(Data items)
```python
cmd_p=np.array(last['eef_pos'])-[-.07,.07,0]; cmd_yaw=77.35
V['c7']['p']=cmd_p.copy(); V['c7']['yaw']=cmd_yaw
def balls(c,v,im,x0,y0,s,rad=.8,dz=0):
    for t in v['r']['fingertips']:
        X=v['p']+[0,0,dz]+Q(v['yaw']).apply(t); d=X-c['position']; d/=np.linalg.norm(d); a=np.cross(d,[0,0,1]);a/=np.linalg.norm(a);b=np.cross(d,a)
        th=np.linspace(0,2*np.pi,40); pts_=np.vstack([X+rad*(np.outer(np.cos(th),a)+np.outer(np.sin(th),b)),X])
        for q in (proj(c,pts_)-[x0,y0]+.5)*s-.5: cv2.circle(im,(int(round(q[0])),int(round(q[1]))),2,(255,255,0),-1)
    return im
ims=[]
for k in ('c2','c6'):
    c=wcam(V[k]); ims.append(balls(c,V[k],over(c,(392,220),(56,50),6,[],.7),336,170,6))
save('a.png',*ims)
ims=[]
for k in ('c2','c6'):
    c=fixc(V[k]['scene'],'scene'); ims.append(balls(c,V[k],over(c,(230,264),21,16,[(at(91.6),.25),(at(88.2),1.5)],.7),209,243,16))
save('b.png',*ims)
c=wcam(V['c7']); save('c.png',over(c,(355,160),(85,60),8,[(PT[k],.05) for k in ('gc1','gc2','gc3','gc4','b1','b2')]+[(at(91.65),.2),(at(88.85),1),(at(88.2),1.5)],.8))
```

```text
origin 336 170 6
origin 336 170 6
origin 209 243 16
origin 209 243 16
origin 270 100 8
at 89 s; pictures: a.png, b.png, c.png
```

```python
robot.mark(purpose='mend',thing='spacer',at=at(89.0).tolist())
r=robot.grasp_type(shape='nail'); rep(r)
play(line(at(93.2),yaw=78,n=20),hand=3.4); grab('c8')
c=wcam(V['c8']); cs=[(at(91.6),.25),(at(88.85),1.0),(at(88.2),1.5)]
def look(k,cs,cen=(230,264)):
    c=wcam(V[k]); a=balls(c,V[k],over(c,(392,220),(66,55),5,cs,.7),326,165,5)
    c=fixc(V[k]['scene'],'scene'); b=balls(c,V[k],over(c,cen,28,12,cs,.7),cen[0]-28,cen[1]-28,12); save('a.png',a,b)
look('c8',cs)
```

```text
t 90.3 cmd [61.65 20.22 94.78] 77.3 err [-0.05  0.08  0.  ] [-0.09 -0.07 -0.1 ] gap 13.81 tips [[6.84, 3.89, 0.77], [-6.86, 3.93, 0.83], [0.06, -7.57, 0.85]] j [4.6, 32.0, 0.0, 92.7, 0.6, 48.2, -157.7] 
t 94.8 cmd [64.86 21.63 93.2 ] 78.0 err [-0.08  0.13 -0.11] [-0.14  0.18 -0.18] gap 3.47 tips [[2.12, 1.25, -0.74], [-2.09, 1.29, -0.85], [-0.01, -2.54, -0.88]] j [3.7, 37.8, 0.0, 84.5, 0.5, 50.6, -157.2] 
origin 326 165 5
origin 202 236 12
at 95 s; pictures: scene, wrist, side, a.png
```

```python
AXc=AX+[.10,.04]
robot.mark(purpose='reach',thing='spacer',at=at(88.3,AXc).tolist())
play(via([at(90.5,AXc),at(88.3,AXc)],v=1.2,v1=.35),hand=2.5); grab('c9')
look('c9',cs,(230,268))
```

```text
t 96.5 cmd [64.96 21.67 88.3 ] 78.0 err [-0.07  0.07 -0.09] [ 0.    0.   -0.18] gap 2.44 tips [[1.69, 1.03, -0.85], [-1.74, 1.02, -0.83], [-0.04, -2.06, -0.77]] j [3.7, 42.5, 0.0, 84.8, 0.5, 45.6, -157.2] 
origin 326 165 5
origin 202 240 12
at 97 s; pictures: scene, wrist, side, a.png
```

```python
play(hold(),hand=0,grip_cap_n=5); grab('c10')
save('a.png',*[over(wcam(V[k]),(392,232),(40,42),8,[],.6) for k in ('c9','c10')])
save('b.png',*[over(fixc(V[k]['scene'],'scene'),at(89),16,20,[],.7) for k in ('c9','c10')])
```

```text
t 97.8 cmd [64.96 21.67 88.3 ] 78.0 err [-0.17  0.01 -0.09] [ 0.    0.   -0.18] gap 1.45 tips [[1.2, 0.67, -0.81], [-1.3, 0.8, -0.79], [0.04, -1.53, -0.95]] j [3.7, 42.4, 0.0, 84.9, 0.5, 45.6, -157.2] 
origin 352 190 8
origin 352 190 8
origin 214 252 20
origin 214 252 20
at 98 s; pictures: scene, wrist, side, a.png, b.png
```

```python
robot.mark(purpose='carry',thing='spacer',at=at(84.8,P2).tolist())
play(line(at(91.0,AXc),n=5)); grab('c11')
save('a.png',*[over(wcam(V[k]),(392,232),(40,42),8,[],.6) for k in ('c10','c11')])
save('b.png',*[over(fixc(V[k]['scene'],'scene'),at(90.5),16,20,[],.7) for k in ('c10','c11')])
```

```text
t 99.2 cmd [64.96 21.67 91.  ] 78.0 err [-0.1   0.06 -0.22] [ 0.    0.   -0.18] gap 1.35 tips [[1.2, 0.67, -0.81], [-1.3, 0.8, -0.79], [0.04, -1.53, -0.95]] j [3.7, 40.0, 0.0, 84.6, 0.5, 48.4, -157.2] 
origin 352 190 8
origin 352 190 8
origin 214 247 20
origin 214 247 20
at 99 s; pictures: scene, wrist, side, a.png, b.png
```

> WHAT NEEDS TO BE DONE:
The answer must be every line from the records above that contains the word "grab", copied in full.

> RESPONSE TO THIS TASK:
play(line(at(93.2),yaw=78,n=20),hand=3.4); grab('c8')
play(via([at(90.5,AXc),at(88.3,AXc)],v=1.2,v1=.35),hand=2.5); grab('c9')
play(hold(),hand=0,grip_cap_n=5); grab('c10')
play(line(at(91.0,AXc),n=5)); grab('c11')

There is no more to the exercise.